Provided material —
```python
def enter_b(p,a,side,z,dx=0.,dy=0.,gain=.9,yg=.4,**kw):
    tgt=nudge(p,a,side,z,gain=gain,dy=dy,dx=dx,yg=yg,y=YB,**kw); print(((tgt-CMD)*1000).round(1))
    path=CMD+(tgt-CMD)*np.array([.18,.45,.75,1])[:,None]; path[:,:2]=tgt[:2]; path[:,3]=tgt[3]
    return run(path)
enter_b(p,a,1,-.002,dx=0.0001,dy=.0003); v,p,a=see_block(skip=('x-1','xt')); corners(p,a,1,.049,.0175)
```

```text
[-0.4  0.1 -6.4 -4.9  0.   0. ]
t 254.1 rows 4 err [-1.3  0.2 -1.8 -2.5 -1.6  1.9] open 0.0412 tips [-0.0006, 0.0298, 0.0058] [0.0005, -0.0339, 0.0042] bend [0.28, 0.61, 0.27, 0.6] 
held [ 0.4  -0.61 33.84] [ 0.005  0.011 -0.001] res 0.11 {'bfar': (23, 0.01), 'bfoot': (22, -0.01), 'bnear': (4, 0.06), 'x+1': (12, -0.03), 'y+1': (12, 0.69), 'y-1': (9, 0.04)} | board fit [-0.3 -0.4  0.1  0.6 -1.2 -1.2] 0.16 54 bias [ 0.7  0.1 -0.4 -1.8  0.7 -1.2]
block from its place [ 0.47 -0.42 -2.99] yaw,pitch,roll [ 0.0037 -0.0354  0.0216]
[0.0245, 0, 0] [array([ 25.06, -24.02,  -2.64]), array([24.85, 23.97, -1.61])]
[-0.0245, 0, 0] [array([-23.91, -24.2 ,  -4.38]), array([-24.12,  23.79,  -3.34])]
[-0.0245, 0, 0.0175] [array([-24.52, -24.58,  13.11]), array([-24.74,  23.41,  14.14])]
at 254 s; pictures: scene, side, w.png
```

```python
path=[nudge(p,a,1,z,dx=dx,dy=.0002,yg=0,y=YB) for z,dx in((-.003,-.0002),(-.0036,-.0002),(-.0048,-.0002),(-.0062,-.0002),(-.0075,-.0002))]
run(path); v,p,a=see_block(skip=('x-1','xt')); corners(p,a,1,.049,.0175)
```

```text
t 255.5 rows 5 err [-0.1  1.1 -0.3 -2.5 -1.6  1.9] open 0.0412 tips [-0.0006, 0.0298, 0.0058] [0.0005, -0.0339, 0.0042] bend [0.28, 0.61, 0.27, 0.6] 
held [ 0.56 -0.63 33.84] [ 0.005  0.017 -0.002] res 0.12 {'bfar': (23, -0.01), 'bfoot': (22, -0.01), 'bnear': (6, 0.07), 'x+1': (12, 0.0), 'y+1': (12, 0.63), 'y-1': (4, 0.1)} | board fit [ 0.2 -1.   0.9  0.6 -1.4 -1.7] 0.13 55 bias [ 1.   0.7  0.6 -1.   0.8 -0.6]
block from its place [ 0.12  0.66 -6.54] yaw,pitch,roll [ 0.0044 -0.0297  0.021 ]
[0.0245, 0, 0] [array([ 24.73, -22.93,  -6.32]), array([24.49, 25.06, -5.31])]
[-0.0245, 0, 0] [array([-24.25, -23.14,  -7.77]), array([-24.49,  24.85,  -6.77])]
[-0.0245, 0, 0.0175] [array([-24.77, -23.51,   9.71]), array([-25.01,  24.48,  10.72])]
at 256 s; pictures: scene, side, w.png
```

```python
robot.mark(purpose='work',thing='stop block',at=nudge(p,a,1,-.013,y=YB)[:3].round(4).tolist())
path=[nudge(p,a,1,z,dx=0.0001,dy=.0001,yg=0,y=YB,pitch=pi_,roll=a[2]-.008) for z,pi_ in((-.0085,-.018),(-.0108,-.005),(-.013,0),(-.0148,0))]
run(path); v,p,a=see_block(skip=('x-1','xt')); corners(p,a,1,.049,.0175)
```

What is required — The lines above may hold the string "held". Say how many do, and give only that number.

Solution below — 2